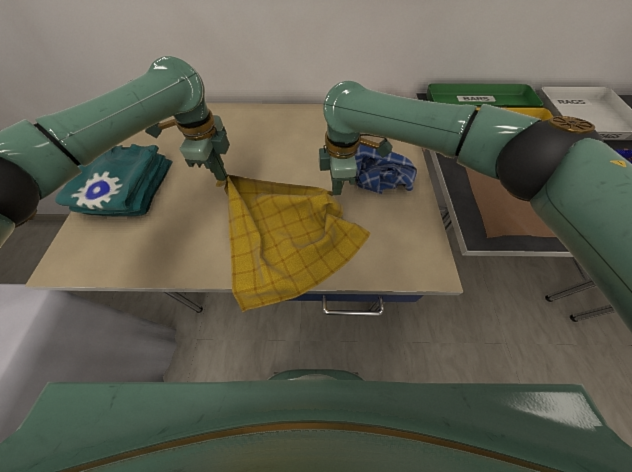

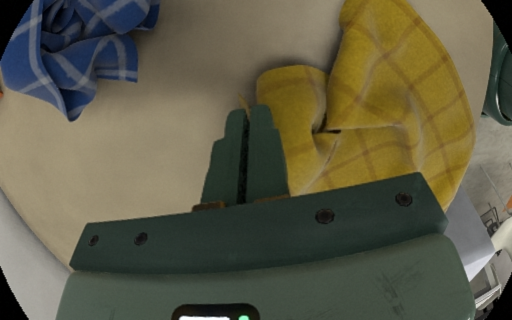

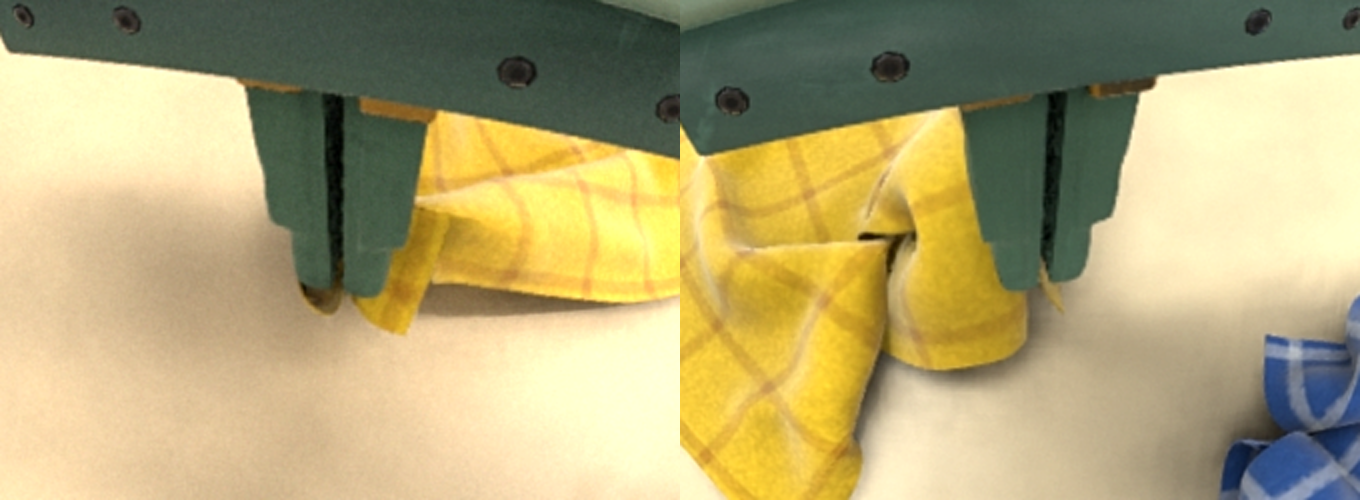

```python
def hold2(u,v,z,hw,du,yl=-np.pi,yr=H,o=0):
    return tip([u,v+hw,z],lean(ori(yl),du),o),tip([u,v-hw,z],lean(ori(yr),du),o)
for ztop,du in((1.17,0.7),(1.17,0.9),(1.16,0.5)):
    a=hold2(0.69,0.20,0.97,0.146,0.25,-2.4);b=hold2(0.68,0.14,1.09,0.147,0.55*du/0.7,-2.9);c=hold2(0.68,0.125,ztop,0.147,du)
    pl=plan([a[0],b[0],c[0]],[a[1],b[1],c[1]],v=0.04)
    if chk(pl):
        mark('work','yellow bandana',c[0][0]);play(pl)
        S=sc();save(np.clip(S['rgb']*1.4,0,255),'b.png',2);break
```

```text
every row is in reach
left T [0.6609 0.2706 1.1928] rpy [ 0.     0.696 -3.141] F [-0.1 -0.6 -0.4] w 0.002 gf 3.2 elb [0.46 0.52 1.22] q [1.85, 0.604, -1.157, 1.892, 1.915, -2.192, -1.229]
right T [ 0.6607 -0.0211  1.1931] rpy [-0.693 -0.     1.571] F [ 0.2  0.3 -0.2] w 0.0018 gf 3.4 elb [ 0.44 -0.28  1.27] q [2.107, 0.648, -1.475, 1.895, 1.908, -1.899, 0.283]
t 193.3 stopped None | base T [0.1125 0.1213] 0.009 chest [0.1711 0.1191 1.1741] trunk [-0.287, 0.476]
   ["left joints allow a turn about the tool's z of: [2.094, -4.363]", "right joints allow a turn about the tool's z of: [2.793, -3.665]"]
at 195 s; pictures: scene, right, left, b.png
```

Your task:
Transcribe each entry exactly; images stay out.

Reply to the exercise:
```python
def hold2(u,v,z,hw,du,yl=-np.pi,yr=H,o=0):
    return tip([u,v+hw,z],lean(ori(yl),du),o),tip([u,v-hw,z],lean(ori(yr),du),o)
for ztop,du in((1.17,0.7),(1.17,0.9),(1.16,0.5)):
    a=hold2(0.69,0.20,0.97,0.146,0.25,-2.4);b=hold2(0.68,0.14,1.09,0.147,0.55*du/0.7,-2.9);c=hold2(0.68,0.125,ztop,0.147,du)
    pl=plan([a[0],b[0],c[0]],[a[1],b[1],c[1]],v=0.04)
    if chk(pl):
        mark('work','yellow bandana',c[0][0]);play(pl)
        S=sc();save(np.clip(S['rgb']*1.4,0,255),'b.png',2);break
```

```text
every row is in reach
left T [0.6609 0.2706 1.1928] rpy [ 0.     0.696 -3.141] F [-0.1 -0.6 -0.4] w 0.002 gf 3.2 elb [0.46 0.52 1.22] q [1.85, 0.604, -1.157, 1.892, 1.915, -2.192, -1.229]
right T [ 0.6607 -0.0211  1.1931] rpy [-0.693 -0.     1.571] F [ 0.2  0.3 -0.2] w 0.0018 gf 3.4 elb [ 0.44 -0.28  1.27] q [2.107, 0.648, -1.475, 1.895, 1.908, -1.899, 0.283]
t 193.3 stopped None | base T [0.1125 0.1213] 0.009 chest [0.1711 0.1191 1.1741] trunk [-0.287, 0.476]
   ["left joints allow a turn about the tool's z of: [2.094, -4.363]", "right joints allow a turn about the tool's z of: [2.793, -3.665]"]
at 195 s; pictures: scene, right, left, b.png
```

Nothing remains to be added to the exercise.